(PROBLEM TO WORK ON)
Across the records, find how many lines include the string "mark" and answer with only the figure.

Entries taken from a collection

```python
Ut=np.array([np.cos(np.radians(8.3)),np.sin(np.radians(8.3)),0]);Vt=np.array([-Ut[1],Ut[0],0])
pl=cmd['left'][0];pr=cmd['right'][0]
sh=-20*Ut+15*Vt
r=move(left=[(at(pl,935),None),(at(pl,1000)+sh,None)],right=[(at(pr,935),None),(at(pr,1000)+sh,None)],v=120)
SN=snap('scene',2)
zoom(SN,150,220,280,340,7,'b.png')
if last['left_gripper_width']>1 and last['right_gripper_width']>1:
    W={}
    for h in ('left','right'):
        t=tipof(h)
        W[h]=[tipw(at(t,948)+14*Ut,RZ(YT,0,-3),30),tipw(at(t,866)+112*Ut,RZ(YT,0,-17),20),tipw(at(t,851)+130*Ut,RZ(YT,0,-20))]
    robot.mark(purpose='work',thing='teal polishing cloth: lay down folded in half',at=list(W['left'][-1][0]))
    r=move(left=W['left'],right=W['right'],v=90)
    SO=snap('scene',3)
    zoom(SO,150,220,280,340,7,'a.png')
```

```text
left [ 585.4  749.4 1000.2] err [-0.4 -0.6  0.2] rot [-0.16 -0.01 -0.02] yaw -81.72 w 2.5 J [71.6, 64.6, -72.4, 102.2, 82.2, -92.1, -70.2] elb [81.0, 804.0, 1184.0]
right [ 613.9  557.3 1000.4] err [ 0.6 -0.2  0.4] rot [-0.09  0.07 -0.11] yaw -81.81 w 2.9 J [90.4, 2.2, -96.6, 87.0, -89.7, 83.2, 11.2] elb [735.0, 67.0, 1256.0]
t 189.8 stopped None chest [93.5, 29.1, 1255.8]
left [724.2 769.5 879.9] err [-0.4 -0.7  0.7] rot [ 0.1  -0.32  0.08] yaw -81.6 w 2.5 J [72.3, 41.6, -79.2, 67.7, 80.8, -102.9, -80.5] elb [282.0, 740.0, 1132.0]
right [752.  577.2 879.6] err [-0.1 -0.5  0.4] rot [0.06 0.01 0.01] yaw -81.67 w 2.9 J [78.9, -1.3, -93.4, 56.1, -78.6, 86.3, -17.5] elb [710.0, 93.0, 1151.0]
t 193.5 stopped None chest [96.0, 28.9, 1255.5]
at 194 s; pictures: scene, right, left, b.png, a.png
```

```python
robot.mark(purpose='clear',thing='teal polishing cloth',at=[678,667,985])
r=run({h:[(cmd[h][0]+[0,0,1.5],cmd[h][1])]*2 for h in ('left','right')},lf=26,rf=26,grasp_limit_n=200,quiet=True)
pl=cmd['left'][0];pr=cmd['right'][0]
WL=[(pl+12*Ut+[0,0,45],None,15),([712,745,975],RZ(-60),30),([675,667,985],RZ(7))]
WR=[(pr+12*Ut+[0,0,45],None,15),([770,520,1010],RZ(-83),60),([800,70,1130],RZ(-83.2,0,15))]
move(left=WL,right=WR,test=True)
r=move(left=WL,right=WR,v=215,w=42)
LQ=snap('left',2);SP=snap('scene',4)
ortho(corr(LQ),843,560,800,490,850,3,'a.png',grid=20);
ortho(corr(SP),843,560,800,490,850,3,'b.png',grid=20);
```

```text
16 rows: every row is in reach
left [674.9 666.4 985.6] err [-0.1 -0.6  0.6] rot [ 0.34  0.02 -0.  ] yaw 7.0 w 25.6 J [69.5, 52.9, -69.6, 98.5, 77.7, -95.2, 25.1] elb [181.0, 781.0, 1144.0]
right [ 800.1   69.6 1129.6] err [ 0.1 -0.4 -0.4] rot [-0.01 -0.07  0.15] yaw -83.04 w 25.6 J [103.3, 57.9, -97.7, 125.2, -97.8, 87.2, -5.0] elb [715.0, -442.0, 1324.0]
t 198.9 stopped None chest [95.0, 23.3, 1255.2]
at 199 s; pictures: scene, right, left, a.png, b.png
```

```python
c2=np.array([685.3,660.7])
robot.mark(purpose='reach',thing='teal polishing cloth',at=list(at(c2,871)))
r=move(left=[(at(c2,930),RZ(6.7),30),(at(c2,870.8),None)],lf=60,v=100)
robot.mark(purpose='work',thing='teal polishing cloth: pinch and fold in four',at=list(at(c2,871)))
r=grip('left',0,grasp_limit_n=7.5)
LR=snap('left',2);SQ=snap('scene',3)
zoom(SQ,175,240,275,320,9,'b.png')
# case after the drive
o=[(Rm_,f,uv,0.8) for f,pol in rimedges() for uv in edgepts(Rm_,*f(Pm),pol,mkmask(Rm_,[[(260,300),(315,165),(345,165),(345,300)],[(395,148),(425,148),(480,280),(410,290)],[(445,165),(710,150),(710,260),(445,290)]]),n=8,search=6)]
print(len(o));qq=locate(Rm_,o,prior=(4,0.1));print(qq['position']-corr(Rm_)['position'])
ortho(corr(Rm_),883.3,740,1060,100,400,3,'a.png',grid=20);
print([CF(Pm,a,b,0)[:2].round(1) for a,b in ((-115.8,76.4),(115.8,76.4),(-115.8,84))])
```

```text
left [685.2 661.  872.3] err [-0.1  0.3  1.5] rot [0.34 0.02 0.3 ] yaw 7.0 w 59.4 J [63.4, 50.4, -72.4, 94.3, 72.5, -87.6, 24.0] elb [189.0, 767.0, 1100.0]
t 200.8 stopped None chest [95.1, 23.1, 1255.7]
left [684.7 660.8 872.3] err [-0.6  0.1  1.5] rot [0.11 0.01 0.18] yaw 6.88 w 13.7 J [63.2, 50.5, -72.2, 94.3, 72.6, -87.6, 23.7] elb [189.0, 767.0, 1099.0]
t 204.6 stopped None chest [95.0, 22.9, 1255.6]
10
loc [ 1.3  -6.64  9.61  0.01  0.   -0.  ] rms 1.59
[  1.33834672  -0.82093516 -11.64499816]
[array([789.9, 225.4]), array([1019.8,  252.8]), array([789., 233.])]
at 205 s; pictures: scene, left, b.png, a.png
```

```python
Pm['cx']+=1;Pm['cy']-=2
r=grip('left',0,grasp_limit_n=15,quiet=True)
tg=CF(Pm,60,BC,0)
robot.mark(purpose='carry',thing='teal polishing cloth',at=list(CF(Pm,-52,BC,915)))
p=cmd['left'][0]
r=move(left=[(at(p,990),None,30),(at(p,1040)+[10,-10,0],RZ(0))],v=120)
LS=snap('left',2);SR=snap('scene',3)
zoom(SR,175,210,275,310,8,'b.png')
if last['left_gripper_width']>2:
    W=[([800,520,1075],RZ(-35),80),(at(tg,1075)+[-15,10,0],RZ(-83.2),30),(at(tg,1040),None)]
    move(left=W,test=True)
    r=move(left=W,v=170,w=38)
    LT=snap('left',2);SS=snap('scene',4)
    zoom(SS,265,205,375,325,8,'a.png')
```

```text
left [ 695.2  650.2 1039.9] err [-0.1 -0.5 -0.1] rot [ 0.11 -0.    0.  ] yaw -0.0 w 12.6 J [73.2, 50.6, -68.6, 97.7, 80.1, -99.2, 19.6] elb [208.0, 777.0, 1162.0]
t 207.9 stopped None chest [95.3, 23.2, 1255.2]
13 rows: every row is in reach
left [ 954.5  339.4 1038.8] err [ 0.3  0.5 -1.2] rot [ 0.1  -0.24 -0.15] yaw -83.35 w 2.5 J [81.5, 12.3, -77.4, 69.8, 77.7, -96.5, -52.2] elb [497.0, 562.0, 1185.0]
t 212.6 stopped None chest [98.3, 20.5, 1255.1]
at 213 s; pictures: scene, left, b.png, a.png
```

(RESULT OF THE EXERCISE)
5